From The
Archives Of The Struggle Against Climate Change And Animal Preservation-West
Coast Version-Professor Johnny Allan-Climate Guru And Con Artist-Part 3
By Bart Webber
The word scallywag
had very precise historical connotation about low-lives, drifters, medicine show
junkies, card sharks, fornicators, adulterers not covered by the previous designation,
bowling addicts, hell, maybe bocce too, grifters, a class different from con
men and three card monte artist, midnight shifters and every kind of fixer, bag
man and demon holy goof. Maybe all of those terms fit a son of the South from
whence the term came when all hell, according to the residents anyway, when the
South met it righteous defeat back in the 1860s and every such type descended on
the old Confederacy lands. All of this historical extra to place one Professor
Johnny Allan in context before we go through another battle royale with that
ill-gotten brother.
I am not a particular
fan of genealogy in arguing against some great injustice as here when one
Johnny Allan is trying to still hold me up for some serious money for “defaming”

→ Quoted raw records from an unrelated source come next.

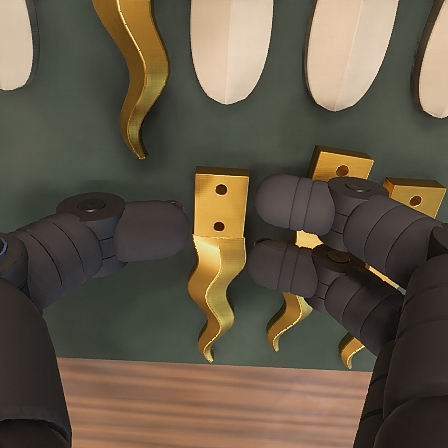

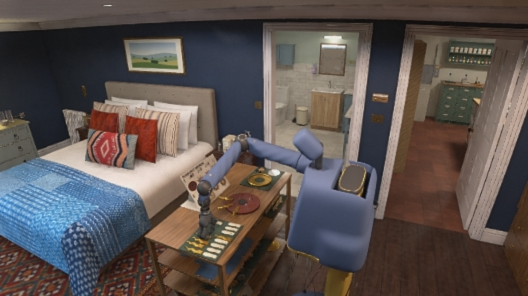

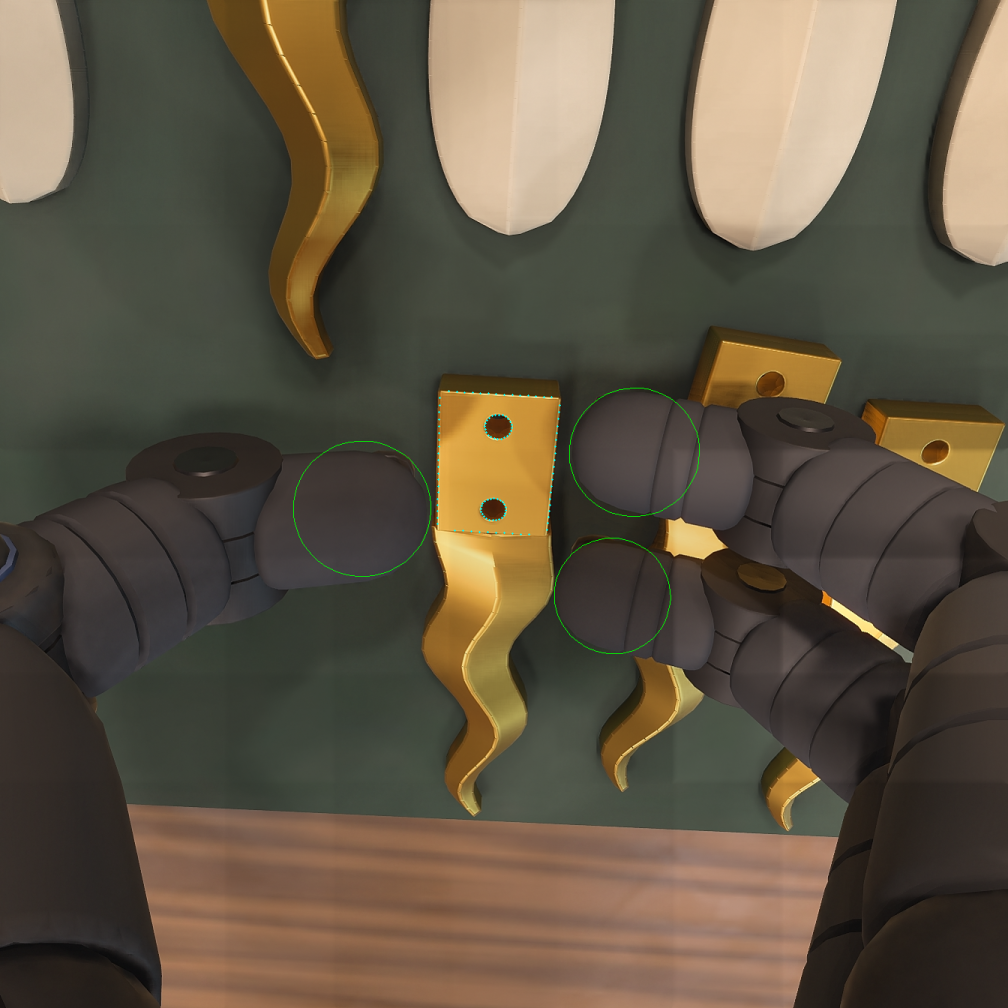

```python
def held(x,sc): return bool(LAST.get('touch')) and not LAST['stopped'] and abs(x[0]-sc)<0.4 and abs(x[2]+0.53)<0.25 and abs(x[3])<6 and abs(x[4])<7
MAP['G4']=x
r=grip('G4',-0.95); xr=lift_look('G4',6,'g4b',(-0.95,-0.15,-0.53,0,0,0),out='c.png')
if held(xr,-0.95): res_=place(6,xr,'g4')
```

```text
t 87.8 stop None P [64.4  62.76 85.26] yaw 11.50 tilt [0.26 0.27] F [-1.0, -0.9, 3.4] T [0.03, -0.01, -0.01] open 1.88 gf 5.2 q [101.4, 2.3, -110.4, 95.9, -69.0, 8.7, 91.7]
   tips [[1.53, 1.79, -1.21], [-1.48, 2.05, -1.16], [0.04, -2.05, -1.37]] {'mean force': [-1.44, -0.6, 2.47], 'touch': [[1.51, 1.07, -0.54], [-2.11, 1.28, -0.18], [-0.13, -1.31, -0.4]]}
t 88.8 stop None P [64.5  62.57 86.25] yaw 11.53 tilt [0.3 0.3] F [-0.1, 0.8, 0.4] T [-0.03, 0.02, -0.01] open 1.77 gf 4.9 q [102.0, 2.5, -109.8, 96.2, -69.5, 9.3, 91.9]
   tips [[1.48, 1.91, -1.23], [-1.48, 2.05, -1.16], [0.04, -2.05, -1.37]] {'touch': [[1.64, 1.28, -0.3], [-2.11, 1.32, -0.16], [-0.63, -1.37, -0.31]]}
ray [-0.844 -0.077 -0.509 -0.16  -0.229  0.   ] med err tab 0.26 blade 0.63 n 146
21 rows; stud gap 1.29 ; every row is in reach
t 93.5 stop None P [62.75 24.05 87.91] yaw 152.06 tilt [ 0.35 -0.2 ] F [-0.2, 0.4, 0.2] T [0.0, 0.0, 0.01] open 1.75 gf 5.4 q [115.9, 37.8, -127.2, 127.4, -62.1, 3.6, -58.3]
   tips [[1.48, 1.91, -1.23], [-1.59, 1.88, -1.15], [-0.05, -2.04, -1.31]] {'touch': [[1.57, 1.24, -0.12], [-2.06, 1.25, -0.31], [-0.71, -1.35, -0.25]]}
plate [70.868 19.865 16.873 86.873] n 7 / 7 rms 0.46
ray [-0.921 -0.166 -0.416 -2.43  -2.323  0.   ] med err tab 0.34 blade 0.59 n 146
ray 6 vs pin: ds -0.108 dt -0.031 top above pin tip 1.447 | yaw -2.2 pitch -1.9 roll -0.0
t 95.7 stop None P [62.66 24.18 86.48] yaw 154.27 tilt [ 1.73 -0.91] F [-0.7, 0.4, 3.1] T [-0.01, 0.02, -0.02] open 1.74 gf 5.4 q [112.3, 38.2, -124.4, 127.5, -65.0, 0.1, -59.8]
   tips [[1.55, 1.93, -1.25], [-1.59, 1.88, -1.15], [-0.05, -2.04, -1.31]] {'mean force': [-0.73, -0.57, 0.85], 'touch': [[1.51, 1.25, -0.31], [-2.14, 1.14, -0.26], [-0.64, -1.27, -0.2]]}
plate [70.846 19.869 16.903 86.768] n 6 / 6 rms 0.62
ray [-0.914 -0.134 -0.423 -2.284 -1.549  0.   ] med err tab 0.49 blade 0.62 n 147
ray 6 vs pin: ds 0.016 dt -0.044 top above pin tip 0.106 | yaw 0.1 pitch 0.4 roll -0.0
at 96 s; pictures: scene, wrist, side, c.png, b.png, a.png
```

him about his past as a con man and fraud to the detriment of his crumb bum business,
basically a stall in the Olde Town market in San Diego filled with derelict objects
and moth-eaten clothing, especially the serapes as he had tried to pass himself
off as some Tex-Mex refugee seeking the golden road in Estados Unidos. According
to a couple of biographical exposes of Johnny was born not in Texas as now
claimed but in Greenville, South Carolina. Most importantly his roots in the
South go back to a scalawag great-grandfather who headed South after dodging
the Union draft in the Civil War. Headed south for one very obvious reason
about ten proud Yankee farmers were ready to string him up, ready to hang him
high for stealing their pigs. The subsequent generations were no better except
once they got through to the 20th century they had established themselves
in various South Carolina town where the con man, the studied drifter, the two-bit
grifter, the local grafter and the ten percent shavers had some cache. (With the
proviso that the cache was more urban legend than fact and that pleased crowd
were not victimized like those long-ago Yankee farmers)
So these are Johnny
Allan’s bloodlines as we yet again go mano a mano over some legal dispute which
thus far is all smoke and mirrors since everything I have written is true and
Johnny and his lawyer just think they have a fish to fry. Frankly I thought
that the last “exchange” would have ended our relationship. That is when I
published a photograph taken of Johnny and his coterie playing golf at a swanky
Carmel resort he was supposed to be in Africa saving some endangered species.
He had set up a fund based on his recognized work in that area and pocketed most
of the dough himself. Clearly criminal behavior which the government wanted to
pursue but the various environmental organizations affected preferred to let it
go rather than hurt their own revenues from such donations.
This should be
the show-stopper, the thing that gets Johnny and that damned illiterate lawyer
off my back. A friend of mine from U/Cal-San Diego at my request went to see
Johnny’s so-called business in Olde Town. She reported back that if there were
a settlement between us to avoid court it should be for about three dollars, US
since his stall was from nowhere. I thought the photo expose of Johnny and
cronies on the golf course would do the trick so I didn’t think about this
until later. The whole set-up was a front, was a front for Johnny’s drug-dealing,
white slavery trade, fake antique hustling in short what you would expect
somebody like the good professor to do. How do I know. Well that good friend
spent several hours for a couple of days observing what was going on in that stall
and it wasn’t tourists seeking knickknacks. This should set Johnny back on his heels
a bit. Yeah, every bit a son, a grandson, a great-grandson of scalawags.